RAB. De même que le crime du sang répandu, qu’ils ont appelé sur eux et sur leurs enfants, les accable du poids énorme de leurs péchés, ainsi ce mensonge qu’ils achètent, et qui a pour but de nier la vérité de la résurrection, les tient enchaînés dans les liens d’un crime qui dure à jamais : " Et ce bruit qu’ils répandirent se répète encore aujourd’hui parmi les Juifs. " — SÉV. (comme précéd.) Ce bruit s’est répandu parmi les Juifs, mais non parmi les chrétiens, car ce que les Juifs ont voulu obscurcir dans la Judée, à prix d’argent, la foi l’a fait briller du plus vif éclat dans tout l’univers. — S. Hil.
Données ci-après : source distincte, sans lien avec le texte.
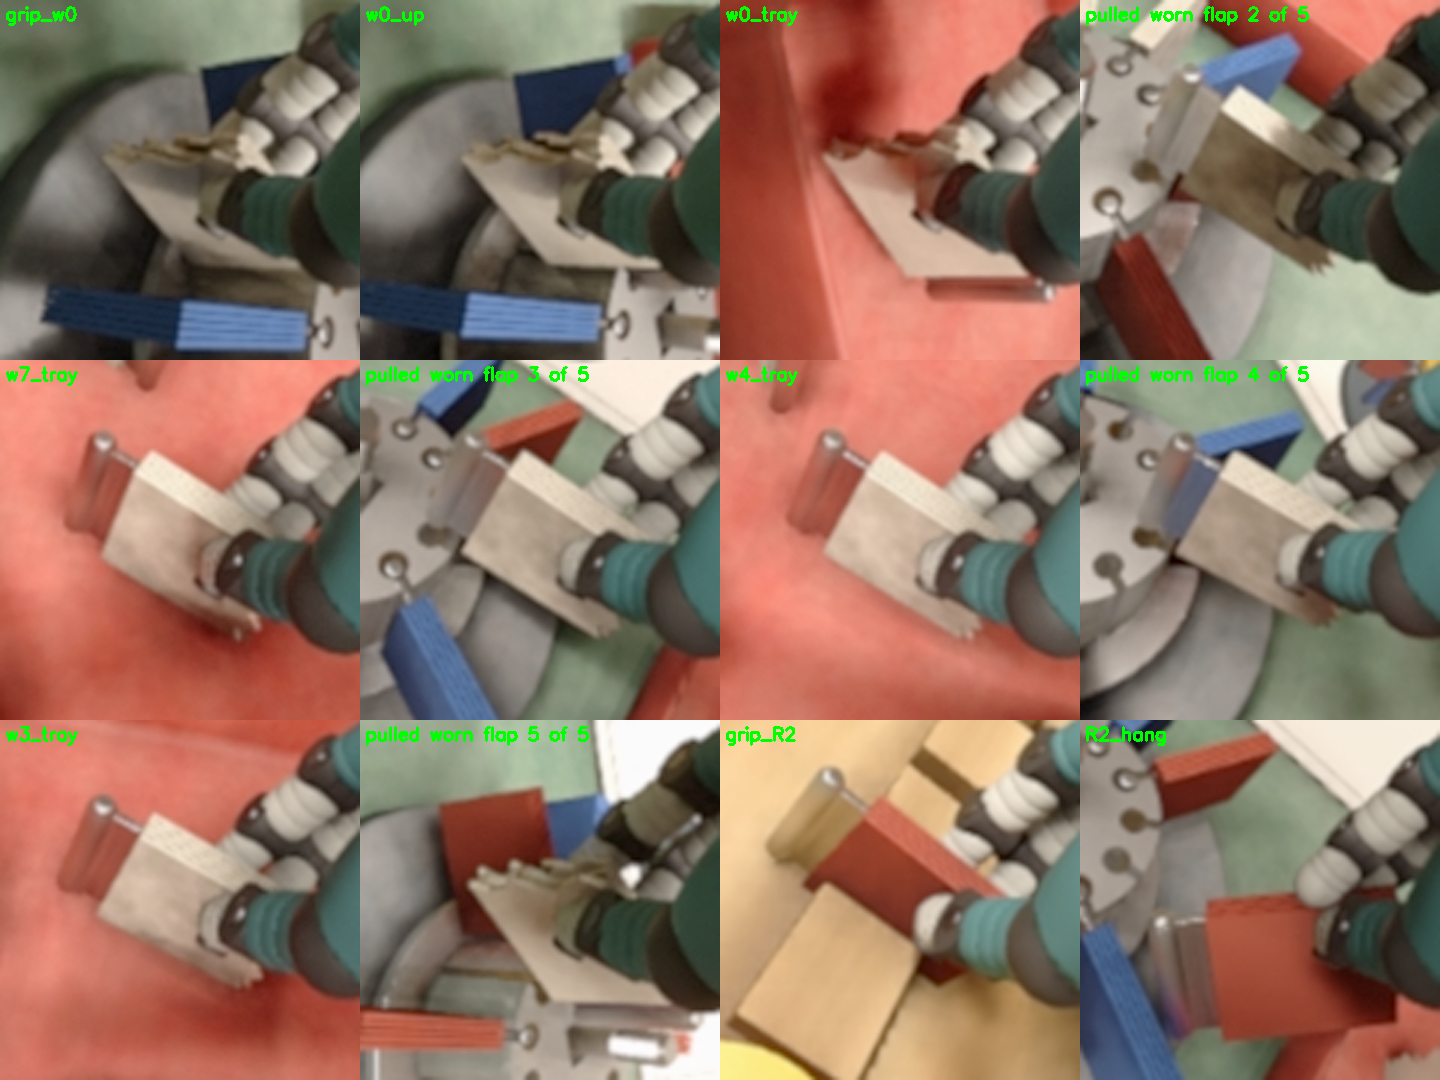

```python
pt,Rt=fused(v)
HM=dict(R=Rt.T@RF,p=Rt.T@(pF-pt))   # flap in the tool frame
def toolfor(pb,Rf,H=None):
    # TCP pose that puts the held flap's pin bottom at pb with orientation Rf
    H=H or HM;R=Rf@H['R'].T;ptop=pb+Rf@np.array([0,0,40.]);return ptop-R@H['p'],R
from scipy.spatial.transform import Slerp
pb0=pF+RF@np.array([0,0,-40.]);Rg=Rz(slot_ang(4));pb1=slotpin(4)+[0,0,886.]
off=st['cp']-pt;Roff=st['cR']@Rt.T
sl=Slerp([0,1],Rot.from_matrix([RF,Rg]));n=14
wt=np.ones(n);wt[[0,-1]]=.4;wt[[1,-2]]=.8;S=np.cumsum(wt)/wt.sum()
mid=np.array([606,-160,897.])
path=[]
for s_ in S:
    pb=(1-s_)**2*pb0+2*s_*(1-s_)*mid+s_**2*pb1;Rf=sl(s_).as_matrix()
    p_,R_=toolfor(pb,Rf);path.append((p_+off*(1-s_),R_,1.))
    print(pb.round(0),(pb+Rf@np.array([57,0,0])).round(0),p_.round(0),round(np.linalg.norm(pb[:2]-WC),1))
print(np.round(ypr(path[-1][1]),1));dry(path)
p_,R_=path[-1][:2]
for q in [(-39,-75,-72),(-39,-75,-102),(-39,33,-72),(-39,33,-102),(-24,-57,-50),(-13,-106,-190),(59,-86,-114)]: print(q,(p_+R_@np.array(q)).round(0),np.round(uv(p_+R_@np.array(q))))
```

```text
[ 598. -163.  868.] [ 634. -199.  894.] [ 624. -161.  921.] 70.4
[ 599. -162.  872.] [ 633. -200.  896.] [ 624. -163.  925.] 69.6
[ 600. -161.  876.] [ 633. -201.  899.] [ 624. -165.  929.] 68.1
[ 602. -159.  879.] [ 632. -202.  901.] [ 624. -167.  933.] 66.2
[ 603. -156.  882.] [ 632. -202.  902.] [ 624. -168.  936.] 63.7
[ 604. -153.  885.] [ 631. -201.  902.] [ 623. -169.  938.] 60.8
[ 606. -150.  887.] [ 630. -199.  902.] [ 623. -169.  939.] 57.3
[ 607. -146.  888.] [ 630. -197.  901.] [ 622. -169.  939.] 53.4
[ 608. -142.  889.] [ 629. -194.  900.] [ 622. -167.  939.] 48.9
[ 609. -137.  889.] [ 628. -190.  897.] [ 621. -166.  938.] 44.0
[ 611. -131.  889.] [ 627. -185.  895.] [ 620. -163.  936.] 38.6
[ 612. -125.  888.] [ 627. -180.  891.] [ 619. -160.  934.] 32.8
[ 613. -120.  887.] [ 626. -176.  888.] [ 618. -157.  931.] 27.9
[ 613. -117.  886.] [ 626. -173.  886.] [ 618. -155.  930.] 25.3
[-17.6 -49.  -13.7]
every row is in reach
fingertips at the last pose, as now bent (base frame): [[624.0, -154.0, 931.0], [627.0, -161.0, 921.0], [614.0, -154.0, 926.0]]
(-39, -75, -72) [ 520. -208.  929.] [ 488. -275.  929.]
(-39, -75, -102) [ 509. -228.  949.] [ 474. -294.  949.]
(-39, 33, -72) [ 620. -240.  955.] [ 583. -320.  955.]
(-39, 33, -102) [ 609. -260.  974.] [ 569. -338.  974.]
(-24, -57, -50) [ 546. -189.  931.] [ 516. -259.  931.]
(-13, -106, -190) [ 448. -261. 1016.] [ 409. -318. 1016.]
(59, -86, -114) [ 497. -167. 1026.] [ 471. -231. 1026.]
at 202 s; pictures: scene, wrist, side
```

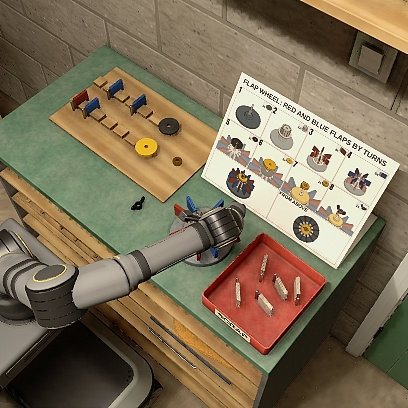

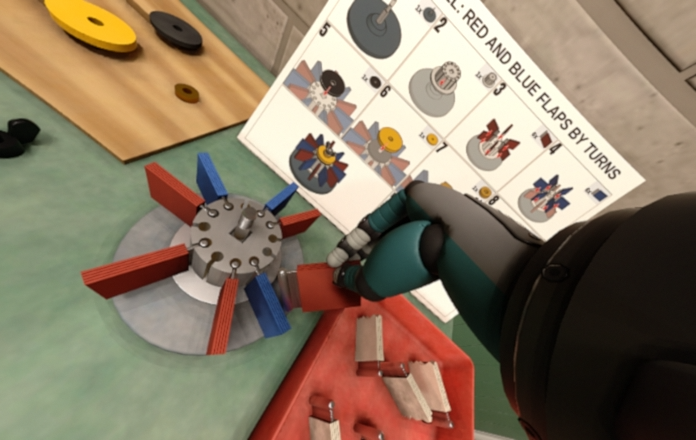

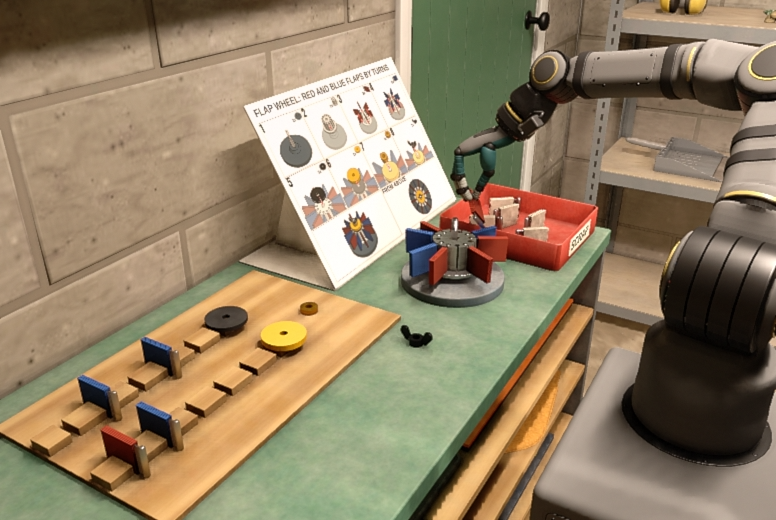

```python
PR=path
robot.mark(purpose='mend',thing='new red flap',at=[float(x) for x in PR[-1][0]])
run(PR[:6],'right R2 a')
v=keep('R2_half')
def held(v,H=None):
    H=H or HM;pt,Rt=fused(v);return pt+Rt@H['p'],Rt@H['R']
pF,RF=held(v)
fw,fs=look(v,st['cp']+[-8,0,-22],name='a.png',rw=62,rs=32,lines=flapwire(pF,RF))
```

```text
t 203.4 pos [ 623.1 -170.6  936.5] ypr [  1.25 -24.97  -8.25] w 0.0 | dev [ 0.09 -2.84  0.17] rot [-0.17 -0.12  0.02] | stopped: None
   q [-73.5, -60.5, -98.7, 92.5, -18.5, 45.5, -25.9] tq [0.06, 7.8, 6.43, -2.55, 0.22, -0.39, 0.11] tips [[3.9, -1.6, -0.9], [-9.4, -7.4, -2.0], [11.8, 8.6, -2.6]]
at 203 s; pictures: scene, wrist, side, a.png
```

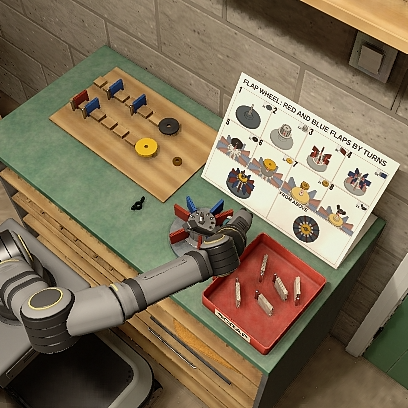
Tous ceux qui font abus de l’argent du temple, ou de tout ce qui doit servir à l’usage de l’Église, pour satisfaire leurs désirs ou leurs passions, sont semblables aux scribes et aux prêtres qui achètent à prix d’argent le mensonge et le sang de Jésus-Christ.

 

vv. 16-20.

BÈDE. (hom. 1.) Après nous avoir rapporté comment l’ange vint annoncer la résurrection du Sauveur, saint Mathieu raconte comment le Seigneur se manifesta à ses disciples : " Or, les onze disciples s’en allèrent en Galilée, sur la montagne où Jésus leur avait ordonné de se rendre, " car, lorsqu’il se dirigeait vers le lieu de sa mort, il avait dit à ses disciples " Après que je serai ressuscité, je vous précéderai en Galilée. " (Mt 26, Mc 14.) L’ange avait dit aussi aux femmes : " Annoncez à ses disciples qu’il vous précédera en Galilée. " C’est donc à un ordre de leur divin Maître que les disciples obéissent. L’Évangéliste ne compte avec raison que onze disciples qui vont pour adorer Jésus, car un d’eux avait péri, celui qui avait trahi son Seigneur et son Maître.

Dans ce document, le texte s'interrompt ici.